А потом все разом кончилось. Танки, вызванные путчистами давить бунтовщиков, внезапно присоединились к защитникам Белого Дома, войска братались с народом, Ельцин кричал с танковой брони о победе демократии, потом торжественно хоронили погибших в ночном бою и… Все постепенно расползлось по углам и устаканилось.
Уже в Израиле он часто спрашивал себя: была ли это действительно народная победа? Или же опять кто-то использовал таких, как он, идеалистов в своих целях? И началась какая-то странная новая жизнь. Часть его старых товарищей ловко ввинтилась в депутаты Моссовета, другие бросились «рубить бабло», благо деньги в то смурное время валялись под ногами. Кое-кто из его приятелей-«афганцев», с кем стоял на баррикаде у Белого Дома, подались в «крутые» бандиты, а кто-то просто пытался выжить, продавая шмотки и книги.
И тогда господин Н. решил уехать. Хотя приятели активно звали, кто в депутаты, кто в бизнесмены, а кто и в бандиты. Ему, как еврею, ехать можно было в Израиль, дорожку в Штаты тогда уже перекрыли. Он, конечно, колебался, чужбина все же, хоть и расписывали «родину предков» сохнутовские зазывалы, (прямо райские кущи!), но в это верилось плохо. Господин Н. по натуре был скептик и не мог представить, чтобы коренной израильский еврей уступил какому-то репатрианту, хоть и десяти пядей во лбу, престижную работу, пентхауз с видом на море и роскошный лимузин. И, слушая очередного сладкогласого «соловья» на собрании в Еврейском культурном центре, совсем некстати вспоминал Маяковского:
«Будете доить коров в Аргентине,
Будете мереть по ямам африканским…»
Но помог подлый случай. На вечере в районном Доме культуры им. Горбунова. Дискуссионный клуб «Соотечественники». Встреча представителей демократической общественности с гражданами. Это было очень модно в те времена. Набилось народу в зал «под завязку». На сцене, осененной трехцветными знаменами (красно-бело-синие и черно-бело-золотые с двуглавым орлом – колера), шумно дискутировали представители демократов и русские «почвенники». И вот в разгар горячего спора, куда следует идти России после отмены коммунизма и после Беловежских соглашений, на сцене вдруг появился некий невзрачный гражданин, скверно одетый и явно алкогольного вида, в котором господин Н. сразу узнал своего соседа по лестничной клетке Витю Климашина. С этим Витей он часто сталкивался в парадном, на улице, в районном «Универсаме», ездил с работы в одном автобусе. Витя был вполне безобидным работягой завода им. Хруничева, частенько выпивал, но не бузил, а, подчиняясь командам жены, ядреной русской красавицы с замашками комдива, покорно уходил отсыпаться.
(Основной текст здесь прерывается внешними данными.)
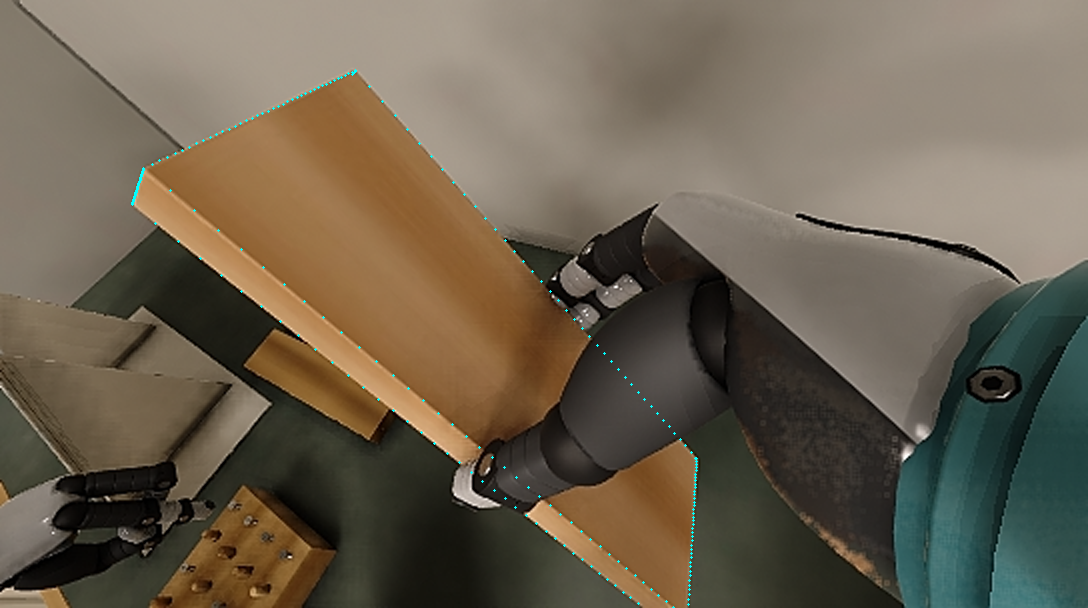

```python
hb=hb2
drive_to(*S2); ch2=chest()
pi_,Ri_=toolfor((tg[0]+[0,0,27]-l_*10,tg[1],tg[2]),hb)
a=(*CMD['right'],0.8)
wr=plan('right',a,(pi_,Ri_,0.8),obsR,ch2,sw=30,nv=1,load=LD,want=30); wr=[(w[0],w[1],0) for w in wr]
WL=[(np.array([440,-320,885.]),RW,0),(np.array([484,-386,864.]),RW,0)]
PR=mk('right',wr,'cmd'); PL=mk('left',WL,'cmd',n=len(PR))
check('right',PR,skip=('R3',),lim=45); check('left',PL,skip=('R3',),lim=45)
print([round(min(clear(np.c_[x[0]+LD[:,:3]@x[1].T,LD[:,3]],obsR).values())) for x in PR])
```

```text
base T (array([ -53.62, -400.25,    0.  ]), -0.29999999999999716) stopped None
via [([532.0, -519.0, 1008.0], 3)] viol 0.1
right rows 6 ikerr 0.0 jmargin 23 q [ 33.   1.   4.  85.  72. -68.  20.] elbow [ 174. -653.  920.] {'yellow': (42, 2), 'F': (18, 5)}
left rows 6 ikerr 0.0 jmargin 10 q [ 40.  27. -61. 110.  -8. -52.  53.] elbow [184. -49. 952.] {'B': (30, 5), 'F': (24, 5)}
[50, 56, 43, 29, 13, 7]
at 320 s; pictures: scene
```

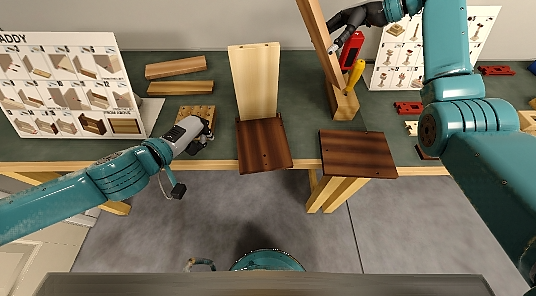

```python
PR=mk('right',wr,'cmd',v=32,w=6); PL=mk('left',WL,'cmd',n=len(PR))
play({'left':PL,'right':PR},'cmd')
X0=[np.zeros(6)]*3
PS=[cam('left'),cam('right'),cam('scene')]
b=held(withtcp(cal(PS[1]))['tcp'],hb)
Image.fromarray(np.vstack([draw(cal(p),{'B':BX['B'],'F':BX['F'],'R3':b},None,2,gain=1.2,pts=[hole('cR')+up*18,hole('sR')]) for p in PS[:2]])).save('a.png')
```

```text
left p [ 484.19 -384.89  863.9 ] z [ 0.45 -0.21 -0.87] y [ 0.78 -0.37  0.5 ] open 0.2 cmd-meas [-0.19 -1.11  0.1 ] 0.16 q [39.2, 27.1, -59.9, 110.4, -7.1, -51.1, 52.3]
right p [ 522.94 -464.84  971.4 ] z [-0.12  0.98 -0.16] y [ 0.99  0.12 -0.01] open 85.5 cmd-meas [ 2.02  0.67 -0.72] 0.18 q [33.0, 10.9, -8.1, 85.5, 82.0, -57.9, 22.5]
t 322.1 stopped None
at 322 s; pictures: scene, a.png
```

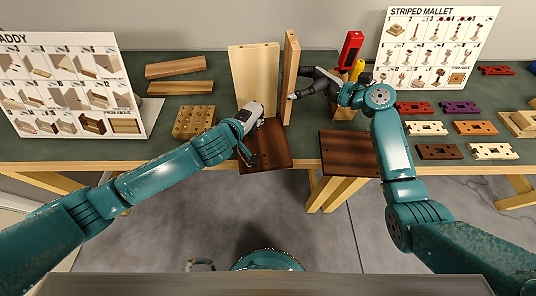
На этот раз Витя был непривычно трезв и, агрессивно взмахнув тощей лапкой, пронзительно заверещал:
– Вот мы вас тут целый час слушаем, господа демократы! А что-о мы имеем, мы-ы, рабочие в р-результате ваших действий?! На нас Россия держится! А вы-ы ку-уда-а нас снова тащите?! Была великая страна, а што-о вы с ней сделали? В семнадцатом Троцкие-шмоцкие русским людям геноцид устр-роили, мил-ли-оны сгноили, цер-ркви святые рразрушили! А теперь снова голодом русского человека морите?! Жвачку с кока-колой вместо хлеба?
И зал взорвался хлопками, свистом, выкриками:
– Пр-равильно! Так их, демократов х. вых! До-ло-ой си-о-ни-стов!
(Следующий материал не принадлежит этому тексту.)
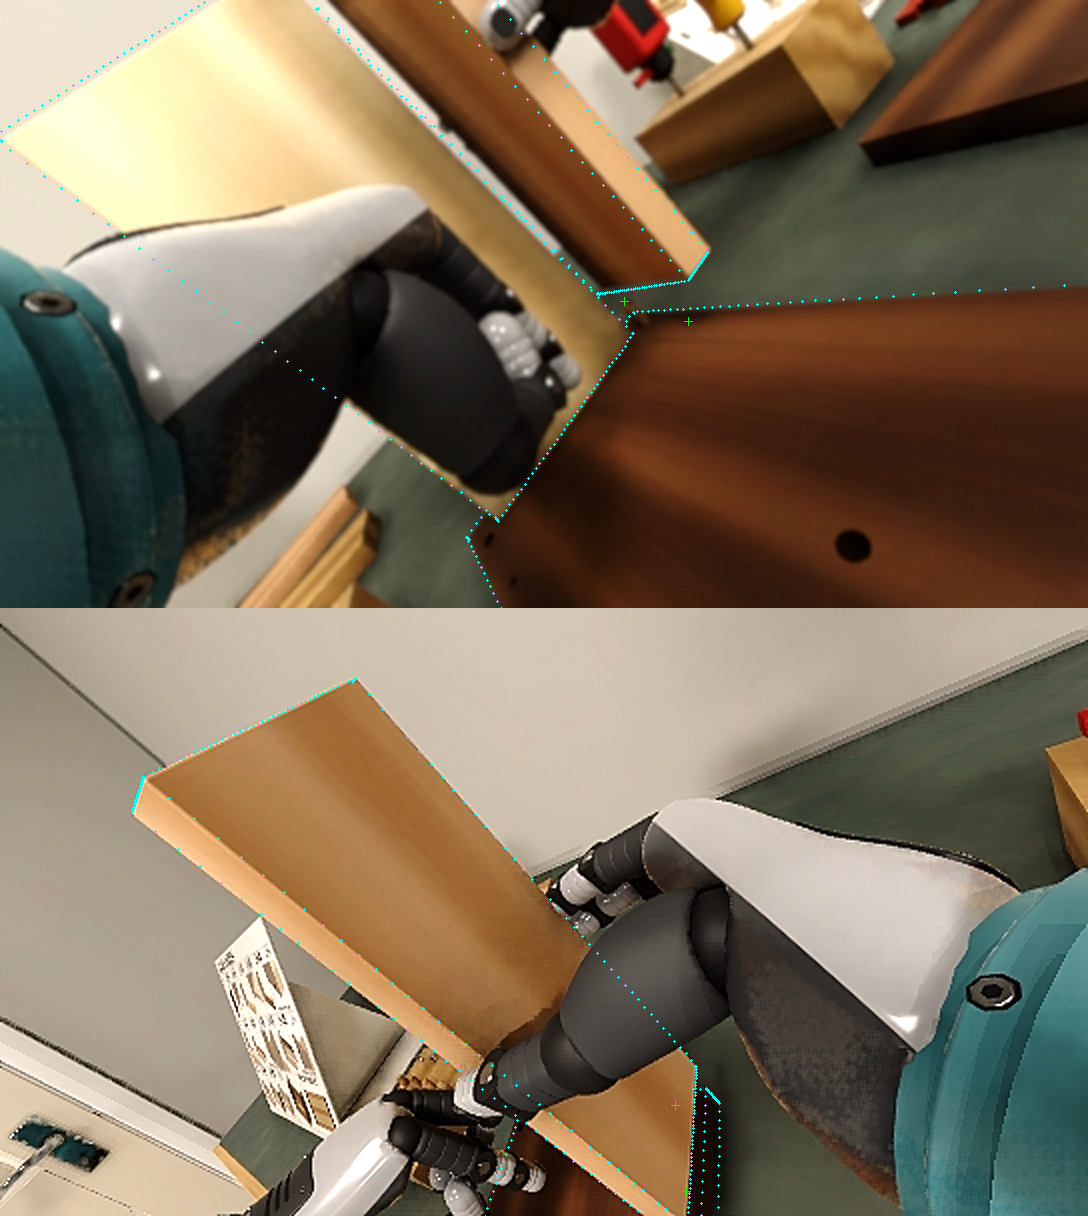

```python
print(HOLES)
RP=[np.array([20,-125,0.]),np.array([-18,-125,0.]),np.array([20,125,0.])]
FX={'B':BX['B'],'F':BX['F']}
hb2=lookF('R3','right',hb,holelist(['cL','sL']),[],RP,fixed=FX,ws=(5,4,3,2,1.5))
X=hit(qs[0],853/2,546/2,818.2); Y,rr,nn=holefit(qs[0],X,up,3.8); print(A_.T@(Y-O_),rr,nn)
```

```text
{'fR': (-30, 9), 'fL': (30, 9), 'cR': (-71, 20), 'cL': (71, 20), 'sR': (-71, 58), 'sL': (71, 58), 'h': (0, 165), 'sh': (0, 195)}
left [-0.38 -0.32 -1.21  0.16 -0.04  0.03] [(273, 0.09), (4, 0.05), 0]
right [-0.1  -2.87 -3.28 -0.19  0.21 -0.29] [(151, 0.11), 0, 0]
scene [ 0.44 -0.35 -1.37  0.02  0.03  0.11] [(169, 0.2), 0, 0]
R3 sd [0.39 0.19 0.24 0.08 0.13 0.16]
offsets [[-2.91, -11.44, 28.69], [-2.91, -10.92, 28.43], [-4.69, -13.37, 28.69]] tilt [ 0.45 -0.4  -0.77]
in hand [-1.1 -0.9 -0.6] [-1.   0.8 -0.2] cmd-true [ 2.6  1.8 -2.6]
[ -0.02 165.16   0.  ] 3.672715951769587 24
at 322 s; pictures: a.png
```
И перекрывая свист и топот, хилый Витя (откуда только сила взялась в его петушиной грудке?) заорал, обращаясь к бородатым патриотам, восседавшим в правой части длинного стола:
– Братья! Да што ж вы с ними дискуссии ведете?! Посмотрите, кто они такие! Это же натуральные жиды-ы!
– Га-а-а-а! – грянул в ответ зал.
Свист. Грохот армейских ботинок. Выкрики «Долой сионистов!». Некто крупнофигурный, в черной косоворотке, поднялся с места, взмахом руки утихомирил бушевавший зал и обратился к растерянным представителям демократов:
– Вот! Видели? Это с вами говорит русский народ! И мы предупреждаем вас, господа евреи, ведите себя прилично! При-лич-но! Здесь святая Русь!
– Га-а-а-а! – снова взревел зал.
Дальше господин Н. не слушал. Он покинул взопревшее от патриотизма сборище, стиснув кулаки, и твердо решил:
«Ехать немедленно. Ни дня больше здесь не останусь».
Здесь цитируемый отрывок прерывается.